I have a cherry tomato plant at home that is currently producing, so as soon as I got home, I roasted them to eat with burrata and mozzarella cheese.
Slow-Roasted Cherry
Tomatoes
The Mozza Cookbook
One pound or about 36 tomatoes
Two 9 ounce packages Sunsweet tomatoes on stems or one pound sweet small cherry tomatoes
1 tablespoon extra-virgin olive oil
1 teaspoon kosher salt
1/2 teaspoon freshly ground black pepper
Adjust the oven rack to the middle position and preheat the oven to 300 degrees.
Place the write rack on top of the baking sheet.
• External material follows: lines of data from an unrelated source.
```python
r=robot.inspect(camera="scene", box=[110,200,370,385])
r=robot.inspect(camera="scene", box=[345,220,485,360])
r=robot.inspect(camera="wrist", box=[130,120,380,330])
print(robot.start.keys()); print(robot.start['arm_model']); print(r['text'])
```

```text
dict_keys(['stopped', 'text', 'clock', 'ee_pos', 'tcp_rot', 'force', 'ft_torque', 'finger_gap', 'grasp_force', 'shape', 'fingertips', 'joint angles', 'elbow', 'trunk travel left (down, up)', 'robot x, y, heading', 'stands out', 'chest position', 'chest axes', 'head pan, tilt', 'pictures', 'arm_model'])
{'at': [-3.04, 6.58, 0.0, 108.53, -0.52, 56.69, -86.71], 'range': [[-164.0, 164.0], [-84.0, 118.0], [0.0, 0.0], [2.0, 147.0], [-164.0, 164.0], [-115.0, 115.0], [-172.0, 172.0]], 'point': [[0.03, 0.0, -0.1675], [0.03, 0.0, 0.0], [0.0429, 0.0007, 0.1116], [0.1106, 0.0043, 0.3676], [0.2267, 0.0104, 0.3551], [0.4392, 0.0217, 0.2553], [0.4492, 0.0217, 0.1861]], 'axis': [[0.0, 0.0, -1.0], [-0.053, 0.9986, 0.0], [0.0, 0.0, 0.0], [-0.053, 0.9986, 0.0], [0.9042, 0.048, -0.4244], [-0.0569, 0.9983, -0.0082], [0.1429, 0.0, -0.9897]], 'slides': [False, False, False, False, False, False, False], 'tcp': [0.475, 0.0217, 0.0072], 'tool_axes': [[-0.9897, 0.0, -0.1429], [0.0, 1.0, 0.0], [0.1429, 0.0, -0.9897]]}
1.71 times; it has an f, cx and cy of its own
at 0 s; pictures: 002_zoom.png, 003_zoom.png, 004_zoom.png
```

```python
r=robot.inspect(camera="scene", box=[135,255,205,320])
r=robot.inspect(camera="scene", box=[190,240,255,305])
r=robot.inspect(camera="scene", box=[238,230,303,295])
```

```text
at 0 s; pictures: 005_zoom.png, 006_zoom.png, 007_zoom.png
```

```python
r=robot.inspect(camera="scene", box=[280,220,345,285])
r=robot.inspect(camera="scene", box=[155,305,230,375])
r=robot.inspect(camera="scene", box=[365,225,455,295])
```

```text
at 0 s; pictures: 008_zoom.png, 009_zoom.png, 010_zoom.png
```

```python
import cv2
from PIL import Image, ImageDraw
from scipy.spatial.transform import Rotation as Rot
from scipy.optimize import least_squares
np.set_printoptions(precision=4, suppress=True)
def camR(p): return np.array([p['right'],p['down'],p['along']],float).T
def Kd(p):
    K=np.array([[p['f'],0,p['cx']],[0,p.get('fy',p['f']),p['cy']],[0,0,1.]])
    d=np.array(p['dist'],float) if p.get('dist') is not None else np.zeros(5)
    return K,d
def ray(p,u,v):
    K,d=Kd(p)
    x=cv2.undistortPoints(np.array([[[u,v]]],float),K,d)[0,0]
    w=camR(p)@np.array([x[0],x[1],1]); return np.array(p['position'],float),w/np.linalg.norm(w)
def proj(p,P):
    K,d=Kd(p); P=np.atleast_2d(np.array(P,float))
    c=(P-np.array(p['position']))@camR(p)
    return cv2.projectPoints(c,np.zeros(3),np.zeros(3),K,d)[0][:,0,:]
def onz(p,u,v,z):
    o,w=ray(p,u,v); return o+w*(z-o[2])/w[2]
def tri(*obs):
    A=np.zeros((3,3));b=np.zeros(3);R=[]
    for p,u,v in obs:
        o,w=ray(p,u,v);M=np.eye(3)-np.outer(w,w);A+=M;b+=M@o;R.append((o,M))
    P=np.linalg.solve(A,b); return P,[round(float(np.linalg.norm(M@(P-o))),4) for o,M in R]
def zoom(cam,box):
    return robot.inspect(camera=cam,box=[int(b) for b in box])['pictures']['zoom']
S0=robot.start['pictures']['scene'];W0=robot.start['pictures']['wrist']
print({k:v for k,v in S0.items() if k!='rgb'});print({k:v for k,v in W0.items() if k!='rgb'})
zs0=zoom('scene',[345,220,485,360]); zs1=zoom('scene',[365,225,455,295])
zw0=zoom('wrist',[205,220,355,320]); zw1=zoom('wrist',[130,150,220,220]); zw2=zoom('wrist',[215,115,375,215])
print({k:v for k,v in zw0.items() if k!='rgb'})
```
Gently lift the tomatoes out of the boxes, taking care to keep the tomatoes attached to the stems as much as possible. Brush the tomatoes with the olive oil and season with salt and pepper. Place the tomatoes in the oven to roast until their skins are shriveled but the tomatoes are still plump, about 1-1/2 hours. Remove the tomatoes from the oven and allow them to cool to room temperature. Use the tomatoes, or cover with plastic wrap for up to three days. Bring the tomatoes to room temperature before serving.
The Pizzeria serves the slow-roasted tomatoes, caprese style.
Mozza Caprese
The Mozza Cookbook
Serves 6
1-1/2 pounds fresh burrata
Maldon sea salt or another flaky sea salt, such as fleur de sel
1/4 cup plus 2 tablespoons basil pesto
30 to 40 slow-roasted cherry tomatoes
Finishing quality extra-virgin-olive oil
30 to 40 fresh micro or 6 large fresh basil leaves, for garnish
Cut the burrata into six equal-size segments and lay each segment, cut side up on a salad plate. Season the burrata with sea salt and spoon 1 teaspoon of the pesto over each portion of the cheese. Use scissors to cut the tomatoes into clusters of one, two, or three tomatoes. Carefully lift the tomatoes by the stems, and gently rest one cluster atop each serving of cheese, choosing the largest clusters. Stack another cluster on top of the first, with the stem at an opposing angle, and then stack the remaining clusters on top of the first, creating a small pile of tomatoes two to three stacks high, with about five to seven tomatoes per serving. (The idea is for the tomatoes to look pretty and like they are comfortably nestled into the burrata.)
Drizzle about 1/2 teaspoon on the finishing-quality olive oil over each salad, scatter the micro or miniature basil leaves or use scissors to snip one large basil leaf over each salad, and serve with the fett’unta on the side, which are sliced bread that is grilled and then drowned in olive oil.
Nancy’s Caesar’s salad was very tasty, as well as the fish duck ragu and the gnocchi. It was a very special Mother’s Day dinner, and the thrill of seeing two famous chefs really was “icing on the cake” for me!